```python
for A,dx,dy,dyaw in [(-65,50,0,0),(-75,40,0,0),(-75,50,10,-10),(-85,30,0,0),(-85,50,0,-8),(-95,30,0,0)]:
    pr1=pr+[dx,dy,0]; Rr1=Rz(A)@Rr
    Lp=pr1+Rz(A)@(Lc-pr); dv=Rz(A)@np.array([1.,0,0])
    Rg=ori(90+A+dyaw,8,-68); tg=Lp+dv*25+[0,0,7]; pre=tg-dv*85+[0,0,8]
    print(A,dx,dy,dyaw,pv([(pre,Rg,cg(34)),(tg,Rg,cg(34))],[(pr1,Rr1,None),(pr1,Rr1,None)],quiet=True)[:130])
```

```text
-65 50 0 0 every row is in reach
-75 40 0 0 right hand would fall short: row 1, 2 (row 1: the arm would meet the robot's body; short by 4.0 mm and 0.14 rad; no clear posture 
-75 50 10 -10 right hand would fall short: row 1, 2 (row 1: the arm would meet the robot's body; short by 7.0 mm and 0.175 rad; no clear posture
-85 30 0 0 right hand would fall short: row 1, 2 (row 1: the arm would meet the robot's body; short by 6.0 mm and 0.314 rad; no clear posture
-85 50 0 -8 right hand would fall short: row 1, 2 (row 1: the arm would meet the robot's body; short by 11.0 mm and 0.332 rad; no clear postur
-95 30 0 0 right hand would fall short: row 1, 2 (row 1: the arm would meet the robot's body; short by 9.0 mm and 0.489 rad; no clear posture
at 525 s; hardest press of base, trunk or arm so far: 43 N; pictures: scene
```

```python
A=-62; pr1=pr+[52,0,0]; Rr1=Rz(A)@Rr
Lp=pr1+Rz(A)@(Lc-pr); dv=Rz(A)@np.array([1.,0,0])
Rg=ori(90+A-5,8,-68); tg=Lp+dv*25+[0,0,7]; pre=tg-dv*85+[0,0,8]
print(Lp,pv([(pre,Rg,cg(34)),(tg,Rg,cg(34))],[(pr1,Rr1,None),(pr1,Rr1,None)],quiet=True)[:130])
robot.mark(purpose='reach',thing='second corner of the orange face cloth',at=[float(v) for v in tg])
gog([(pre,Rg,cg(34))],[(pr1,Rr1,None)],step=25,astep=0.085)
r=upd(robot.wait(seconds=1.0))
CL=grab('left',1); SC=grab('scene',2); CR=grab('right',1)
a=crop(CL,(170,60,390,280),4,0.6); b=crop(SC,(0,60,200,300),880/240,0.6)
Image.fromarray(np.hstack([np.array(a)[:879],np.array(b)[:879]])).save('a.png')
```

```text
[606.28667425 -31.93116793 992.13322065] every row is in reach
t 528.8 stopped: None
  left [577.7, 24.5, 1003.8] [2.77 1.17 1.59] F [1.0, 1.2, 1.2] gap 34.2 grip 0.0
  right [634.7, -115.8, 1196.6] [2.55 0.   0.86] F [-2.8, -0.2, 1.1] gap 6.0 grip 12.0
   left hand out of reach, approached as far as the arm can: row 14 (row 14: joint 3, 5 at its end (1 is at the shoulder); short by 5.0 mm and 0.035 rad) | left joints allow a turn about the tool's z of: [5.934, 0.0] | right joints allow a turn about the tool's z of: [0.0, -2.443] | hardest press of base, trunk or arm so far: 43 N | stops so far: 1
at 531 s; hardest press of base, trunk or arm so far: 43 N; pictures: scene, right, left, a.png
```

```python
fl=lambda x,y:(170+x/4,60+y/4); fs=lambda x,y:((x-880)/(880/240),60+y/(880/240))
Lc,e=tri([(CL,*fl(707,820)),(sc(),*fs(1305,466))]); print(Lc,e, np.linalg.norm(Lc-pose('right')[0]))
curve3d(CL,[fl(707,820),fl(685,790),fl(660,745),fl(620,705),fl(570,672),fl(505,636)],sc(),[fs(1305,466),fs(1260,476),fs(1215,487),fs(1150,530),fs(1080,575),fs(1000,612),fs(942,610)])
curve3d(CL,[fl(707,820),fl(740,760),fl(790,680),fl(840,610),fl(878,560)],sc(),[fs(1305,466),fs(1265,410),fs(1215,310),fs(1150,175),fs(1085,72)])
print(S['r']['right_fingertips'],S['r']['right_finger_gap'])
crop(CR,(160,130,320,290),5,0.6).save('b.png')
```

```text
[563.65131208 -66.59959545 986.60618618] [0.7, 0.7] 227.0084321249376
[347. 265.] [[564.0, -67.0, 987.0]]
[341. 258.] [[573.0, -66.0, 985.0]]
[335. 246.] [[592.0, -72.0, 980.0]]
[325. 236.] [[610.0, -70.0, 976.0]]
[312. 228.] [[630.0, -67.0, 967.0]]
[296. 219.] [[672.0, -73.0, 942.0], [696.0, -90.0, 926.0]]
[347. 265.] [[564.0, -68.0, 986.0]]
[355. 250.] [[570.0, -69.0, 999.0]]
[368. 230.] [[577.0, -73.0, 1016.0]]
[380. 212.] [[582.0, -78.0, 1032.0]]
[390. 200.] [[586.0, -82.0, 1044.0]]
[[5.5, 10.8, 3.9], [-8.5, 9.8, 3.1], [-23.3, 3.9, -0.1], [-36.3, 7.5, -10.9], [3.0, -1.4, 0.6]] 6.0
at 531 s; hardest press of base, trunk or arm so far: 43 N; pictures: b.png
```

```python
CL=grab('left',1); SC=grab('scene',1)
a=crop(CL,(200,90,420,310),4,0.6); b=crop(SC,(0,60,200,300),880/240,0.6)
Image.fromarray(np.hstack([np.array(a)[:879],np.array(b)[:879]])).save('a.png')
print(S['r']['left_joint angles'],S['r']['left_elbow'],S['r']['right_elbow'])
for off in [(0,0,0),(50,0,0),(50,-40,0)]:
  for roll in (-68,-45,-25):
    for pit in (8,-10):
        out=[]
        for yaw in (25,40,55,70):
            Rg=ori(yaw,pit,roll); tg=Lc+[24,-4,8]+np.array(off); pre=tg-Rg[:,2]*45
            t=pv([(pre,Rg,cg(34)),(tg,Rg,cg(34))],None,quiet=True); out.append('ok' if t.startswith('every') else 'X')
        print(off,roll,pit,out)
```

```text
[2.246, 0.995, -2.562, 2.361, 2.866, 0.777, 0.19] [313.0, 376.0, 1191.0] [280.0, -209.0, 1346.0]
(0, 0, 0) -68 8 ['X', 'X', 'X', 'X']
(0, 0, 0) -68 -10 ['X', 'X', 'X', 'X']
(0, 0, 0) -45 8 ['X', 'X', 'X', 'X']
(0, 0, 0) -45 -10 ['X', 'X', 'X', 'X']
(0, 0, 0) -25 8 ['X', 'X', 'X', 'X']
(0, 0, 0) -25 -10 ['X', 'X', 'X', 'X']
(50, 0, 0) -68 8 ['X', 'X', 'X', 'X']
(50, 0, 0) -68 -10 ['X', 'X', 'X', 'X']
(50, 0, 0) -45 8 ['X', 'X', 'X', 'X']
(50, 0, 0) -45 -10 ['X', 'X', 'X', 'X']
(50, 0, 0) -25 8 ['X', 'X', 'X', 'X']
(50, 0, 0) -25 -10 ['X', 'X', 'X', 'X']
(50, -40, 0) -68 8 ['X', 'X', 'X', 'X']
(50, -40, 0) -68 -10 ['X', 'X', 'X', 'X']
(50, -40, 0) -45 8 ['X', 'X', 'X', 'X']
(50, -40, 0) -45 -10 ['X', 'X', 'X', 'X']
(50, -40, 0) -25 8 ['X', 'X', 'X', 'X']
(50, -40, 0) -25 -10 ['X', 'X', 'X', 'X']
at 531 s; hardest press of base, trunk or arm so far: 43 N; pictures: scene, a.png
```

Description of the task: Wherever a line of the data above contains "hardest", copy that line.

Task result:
at 525 s; hardest press of base, trunk or arm so far: 43 N; pictures: scene
   left hand out of reach, approached as far as the arm can: row 14 (row 14: joint 3, 5 at its end (1 is at the shoulder); short by 5.0 mm and 0.035 rad) | left joints allow a turn about the tool's z of: [5.934, 0.0] | right joints allow a turn about the tool's z of: [0.0, -2.443] | hardest press of base, trunk or arm so far: 43 N | stops so far: 1
at 531 s; hardest press of base, trunk or arm so far: 43 N; pictures: scene, right, left, a.png
at 531 s; hardest press of base, trunk or arm so far: 43 N; pictures: b.png
at 531 s; hardest press of base, trunk or arm so far: 43 N; pictures: scene, a.png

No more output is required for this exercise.